Mr. Neff can go fuck a duck. The words exploded in Tean’s head, and they came in Jem’s voice.
“Mr. Neff saw damage to the hindquarters that was caused by scavengers ripping off chunks of soft tissue. Not bite marks from wolves harrying prey. The real issue, Ed, is that the only wounds that might have been from a wolf, where they accessed the internal organs behind the ribcage, are all clearly post-mortem. There’s no hemorrhaging.
There’s no blood—nothing on the ground, no blood trails.
There’s no sign of a struggle, no broken vegetation, no drag marks.
I found one track, and it belongs to a coyote. ”
Ed’s breathing came close and loud on the phone. The sales-lot good humor sloughed off his voice. “Maybe if it was a small wolf.”
“It wasn’t,” Tean said. “You’ll have the depredation report tomorrow, and I’ll send a copy to Fish and Wildlife.”
“Now hold on,” Ed said. “I understand you’ve got your opinion, but Mr. Neff thinks you’ve made a mistake. And I think we should respect that, don’t you?”
No was the obvious answer. The obvious answer was to point out that Mr. Neff clearly wanted an excuse to kill a wolf, and he thought his buddies would rubber-stamp it for him.
But the anger had blown out. And Tean was tired.
“I told Mr.
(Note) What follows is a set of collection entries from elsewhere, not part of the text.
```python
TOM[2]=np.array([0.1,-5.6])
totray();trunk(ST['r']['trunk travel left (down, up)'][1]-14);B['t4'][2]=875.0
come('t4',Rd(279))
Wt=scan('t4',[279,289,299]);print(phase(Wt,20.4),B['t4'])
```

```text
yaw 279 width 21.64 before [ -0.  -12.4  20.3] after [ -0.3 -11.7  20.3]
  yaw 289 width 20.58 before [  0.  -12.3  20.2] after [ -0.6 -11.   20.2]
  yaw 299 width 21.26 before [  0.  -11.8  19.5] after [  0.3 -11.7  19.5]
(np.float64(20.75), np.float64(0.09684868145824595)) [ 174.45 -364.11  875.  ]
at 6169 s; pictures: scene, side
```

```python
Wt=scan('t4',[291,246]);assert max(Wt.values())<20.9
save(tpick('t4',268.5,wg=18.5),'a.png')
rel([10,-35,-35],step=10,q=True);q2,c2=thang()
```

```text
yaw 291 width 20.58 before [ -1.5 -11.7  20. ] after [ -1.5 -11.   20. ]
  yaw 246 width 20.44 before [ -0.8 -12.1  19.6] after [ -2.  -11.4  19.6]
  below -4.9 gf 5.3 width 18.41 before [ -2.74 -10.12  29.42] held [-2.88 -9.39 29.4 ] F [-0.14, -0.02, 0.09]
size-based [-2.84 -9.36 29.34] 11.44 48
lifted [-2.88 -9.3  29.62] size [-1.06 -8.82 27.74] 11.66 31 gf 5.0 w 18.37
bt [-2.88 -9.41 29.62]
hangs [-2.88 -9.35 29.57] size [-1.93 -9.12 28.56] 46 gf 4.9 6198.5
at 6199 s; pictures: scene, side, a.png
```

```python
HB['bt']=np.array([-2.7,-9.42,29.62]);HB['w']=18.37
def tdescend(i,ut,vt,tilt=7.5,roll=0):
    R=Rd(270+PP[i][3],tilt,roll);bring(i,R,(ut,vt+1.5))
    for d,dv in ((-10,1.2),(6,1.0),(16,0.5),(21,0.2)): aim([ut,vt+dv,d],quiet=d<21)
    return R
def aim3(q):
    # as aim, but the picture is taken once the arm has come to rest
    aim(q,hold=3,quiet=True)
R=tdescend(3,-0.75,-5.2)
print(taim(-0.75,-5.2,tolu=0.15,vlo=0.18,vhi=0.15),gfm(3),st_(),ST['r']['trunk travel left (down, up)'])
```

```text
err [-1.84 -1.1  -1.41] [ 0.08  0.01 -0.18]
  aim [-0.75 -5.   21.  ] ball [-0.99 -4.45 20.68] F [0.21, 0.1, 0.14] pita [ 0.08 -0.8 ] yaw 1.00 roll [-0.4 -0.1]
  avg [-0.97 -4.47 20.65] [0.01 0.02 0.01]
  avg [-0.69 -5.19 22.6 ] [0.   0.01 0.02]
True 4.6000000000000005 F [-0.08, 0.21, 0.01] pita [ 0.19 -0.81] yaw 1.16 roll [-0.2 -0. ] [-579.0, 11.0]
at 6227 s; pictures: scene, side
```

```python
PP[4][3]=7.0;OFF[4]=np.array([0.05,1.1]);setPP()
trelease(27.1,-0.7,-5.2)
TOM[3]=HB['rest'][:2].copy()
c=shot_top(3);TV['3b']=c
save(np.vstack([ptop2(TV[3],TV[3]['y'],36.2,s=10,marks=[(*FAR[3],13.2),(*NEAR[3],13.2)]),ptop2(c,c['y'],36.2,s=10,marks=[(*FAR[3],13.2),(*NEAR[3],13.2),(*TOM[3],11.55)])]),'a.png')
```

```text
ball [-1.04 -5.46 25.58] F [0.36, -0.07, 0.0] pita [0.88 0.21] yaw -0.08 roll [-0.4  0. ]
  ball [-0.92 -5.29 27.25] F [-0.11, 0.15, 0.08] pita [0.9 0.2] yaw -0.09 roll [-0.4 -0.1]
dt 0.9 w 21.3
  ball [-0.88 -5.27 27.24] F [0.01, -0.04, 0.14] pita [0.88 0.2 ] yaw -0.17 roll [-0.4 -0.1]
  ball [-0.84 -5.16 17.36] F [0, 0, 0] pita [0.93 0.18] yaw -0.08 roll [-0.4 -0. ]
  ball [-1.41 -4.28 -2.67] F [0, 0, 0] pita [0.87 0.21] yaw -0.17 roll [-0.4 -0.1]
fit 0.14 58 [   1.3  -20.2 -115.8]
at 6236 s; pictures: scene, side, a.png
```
Neff we’d get the carcass back here for a full necropsy,” Ed said.
“And Tean, I just want to be clear here: we want to do right here. And that means we’re going to be absolutely thorough.
We’re going to check everything for any possible evidence that a wolf was behind this.
Because we can’t have a wolf running around out there, taking people’s cattle and ruining their business, can we? ”
The question dangled in the air like a knife.
“No,” Tean said.
“Great! Glad we’re on the same page. Now, I’ll call Mr. Neff and see about getting that carcass. We want to get on this toot sweet, don’t you think? We’ve already wasted enough of his time.”
Some sort of sludgy answer was working its way out of Tean’s throat, but it didn’t matter; Ed killed the call.
Tean tossed his notes onto the passenger seat. He stared out the windshield for a moment at the steep, rocky face of the valley wall.
His phone buzzed.
Ed again. He just needed Tean to okay a flamethrower and helicopter for Joe Neff to get that wolf—
But instead, a woman spoke. It took Tean a moment to recognize Lucy Young’s voice because it had been a long time since he’d heard it.
“Tean, it’s Ammon.”
And he thought, in the disorienting gap that followed, Somebody shot him. He’s a cop. He’s been shot.
But her voice broke as she said, “They’re saying he—they’re saying he killed someone.”